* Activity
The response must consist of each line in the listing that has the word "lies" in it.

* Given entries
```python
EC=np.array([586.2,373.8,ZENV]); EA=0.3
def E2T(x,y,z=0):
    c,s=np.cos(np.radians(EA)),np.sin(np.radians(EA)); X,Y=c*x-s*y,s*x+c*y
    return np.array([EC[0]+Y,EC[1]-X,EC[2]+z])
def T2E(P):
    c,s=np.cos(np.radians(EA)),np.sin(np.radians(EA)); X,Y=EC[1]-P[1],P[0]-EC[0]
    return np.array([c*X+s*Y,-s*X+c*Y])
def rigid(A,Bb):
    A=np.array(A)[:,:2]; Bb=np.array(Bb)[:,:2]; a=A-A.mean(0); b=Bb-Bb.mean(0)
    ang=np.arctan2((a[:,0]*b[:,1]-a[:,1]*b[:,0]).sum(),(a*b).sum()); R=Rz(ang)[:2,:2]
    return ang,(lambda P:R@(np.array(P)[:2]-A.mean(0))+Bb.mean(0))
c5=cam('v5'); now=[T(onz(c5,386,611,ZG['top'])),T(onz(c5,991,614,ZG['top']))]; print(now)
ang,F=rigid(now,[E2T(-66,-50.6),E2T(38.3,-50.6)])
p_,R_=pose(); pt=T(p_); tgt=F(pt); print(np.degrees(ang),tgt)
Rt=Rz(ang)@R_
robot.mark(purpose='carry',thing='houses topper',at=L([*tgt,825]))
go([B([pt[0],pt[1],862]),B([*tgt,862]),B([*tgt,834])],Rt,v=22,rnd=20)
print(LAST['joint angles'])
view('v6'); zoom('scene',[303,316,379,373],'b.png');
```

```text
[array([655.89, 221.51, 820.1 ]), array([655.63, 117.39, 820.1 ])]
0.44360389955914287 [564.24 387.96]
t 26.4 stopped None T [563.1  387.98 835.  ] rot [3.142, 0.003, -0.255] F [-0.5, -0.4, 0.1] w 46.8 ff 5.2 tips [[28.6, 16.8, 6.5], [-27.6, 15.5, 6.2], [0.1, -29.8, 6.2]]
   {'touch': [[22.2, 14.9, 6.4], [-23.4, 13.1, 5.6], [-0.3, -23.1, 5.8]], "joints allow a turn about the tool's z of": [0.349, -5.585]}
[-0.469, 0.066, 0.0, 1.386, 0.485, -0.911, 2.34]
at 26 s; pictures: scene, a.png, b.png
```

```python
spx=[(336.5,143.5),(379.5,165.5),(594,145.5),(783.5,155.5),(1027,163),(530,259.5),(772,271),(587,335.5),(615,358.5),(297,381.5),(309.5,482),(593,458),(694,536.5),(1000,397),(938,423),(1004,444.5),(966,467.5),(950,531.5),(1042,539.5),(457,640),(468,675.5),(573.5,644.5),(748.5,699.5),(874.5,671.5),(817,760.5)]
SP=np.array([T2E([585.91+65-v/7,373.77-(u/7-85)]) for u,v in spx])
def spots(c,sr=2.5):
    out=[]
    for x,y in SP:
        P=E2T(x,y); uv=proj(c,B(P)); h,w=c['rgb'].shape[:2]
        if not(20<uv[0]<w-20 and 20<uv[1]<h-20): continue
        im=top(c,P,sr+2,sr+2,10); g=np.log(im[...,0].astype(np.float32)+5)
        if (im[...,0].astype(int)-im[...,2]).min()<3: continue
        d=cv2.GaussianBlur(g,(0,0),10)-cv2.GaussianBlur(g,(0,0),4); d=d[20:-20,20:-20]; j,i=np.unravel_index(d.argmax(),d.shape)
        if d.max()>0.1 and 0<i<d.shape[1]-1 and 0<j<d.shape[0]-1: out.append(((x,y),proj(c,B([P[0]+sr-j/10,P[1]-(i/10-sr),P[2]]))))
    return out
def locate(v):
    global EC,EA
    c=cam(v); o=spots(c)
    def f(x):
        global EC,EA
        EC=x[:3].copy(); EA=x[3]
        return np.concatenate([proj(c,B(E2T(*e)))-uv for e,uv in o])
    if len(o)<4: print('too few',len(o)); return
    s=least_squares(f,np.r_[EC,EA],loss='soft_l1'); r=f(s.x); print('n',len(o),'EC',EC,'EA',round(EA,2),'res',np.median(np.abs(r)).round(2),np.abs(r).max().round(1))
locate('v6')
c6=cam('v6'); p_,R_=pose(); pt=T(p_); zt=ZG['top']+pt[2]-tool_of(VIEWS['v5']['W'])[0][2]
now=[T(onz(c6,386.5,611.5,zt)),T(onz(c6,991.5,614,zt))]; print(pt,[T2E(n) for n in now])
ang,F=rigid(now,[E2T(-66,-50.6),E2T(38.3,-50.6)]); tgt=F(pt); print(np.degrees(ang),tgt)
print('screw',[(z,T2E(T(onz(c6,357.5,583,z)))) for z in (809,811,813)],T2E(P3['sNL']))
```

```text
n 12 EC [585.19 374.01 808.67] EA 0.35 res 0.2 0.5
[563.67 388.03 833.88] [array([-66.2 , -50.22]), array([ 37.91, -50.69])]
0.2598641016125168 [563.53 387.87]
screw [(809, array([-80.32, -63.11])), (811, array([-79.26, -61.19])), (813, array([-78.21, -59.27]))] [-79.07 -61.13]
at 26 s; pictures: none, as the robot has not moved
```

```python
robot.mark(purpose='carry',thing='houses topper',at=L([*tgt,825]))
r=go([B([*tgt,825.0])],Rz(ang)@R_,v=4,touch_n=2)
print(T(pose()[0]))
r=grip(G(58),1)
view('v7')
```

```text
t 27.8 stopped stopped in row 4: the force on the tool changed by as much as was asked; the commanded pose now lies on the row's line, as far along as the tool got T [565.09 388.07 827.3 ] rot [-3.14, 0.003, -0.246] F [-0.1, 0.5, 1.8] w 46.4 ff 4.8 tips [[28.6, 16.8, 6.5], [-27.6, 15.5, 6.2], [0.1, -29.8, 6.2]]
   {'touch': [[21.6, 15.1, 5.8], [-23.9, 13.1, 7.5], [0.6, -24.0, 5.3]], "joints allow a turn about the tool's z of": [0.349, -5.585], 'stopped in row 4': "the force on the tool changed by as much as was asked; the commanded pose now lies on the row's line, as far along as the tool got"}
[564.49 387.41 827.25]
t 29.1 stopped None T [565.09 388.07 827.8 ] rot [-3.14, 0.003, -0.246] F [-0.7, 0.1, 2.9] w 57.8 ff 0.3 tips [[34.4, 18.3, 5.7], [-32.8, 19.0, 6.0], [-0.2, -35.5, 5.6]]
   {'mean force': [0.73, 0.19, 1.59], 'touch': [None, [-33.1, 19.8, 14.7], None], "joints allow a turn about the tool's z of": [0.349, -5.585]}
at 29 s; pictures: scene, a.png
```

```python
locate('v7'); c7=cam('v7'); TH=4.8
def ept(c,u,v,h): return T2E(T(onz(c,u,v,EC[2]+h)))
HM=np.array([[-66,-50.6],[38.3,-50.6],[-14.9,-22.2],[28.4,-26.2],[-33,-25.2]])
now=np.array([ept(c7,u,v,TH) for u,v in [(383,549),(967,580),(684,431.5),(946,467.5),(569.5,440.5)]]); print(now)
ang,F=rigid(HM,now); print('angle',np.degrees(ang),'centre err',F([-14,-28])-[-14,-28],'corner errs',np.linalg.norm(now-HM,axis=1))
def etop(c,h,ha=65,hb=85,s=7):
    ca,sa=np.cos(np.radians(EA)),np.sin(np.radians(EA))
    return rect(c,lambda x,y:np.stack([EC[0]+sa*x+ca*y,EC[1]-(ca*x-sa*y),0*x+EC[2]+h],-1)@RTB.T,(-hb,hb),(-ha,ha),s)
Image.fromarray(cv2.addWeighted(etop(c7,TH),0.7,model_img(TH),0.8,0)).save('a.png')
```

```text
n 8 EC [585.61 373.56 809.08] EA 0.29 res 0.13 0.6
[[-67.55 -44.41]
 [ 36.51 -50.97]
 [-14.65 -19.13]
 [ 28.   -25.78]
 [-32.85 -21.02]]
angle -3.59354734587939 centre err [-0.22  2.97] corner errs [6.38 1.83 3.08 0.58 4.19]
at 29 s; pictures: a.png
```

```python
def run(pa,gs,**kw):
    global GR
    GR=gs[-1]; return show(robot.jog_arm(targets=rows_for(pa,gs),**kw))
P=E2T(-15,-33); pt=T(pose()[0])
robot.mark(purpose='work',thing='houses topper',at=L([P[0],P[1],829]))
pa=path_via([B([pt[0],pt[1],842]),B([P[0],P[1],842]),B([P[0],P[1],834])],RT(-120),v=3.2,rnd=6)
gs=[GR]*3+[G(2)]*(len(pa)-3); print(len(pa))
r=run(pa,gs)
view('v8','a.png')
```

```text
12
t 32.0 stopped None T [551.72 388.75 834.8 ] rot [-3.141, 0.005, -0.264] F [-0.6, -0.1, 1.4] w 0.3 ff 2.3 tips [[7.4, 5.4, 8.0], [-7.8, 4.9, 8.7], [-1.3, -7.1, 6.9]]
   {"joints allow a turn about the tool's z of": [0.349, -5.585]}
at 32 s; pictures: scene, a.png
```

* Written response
t 27.8 stopped stopped in row 4: the force on the tool changed by as much as was asked; the commanded pose now lies on the row's line, as far along as the tool got T [565.09 388.07 827.3 ] rot [-3.14, 0.003, -0.246] F [-0.1, 0.5, 1.8] w 46.4 ff 4.8 tips [[28.6, 16.8, 6.5], [-27.6, 15.5, 6.2], [0.1, -29.8, 6.2]]
   {'touch': [[21.6, 15.1, 5.8], [-23.9, 13.1, 7.5], [0.6, -24.0, 5.3]], "joints allow a turn about the tool's z of": [0.349, -5.585], 'stopped in row 4': "the force on the tool changed by as much as was asked; the commanded pose now lies on the row's line, as far along as the tool got"}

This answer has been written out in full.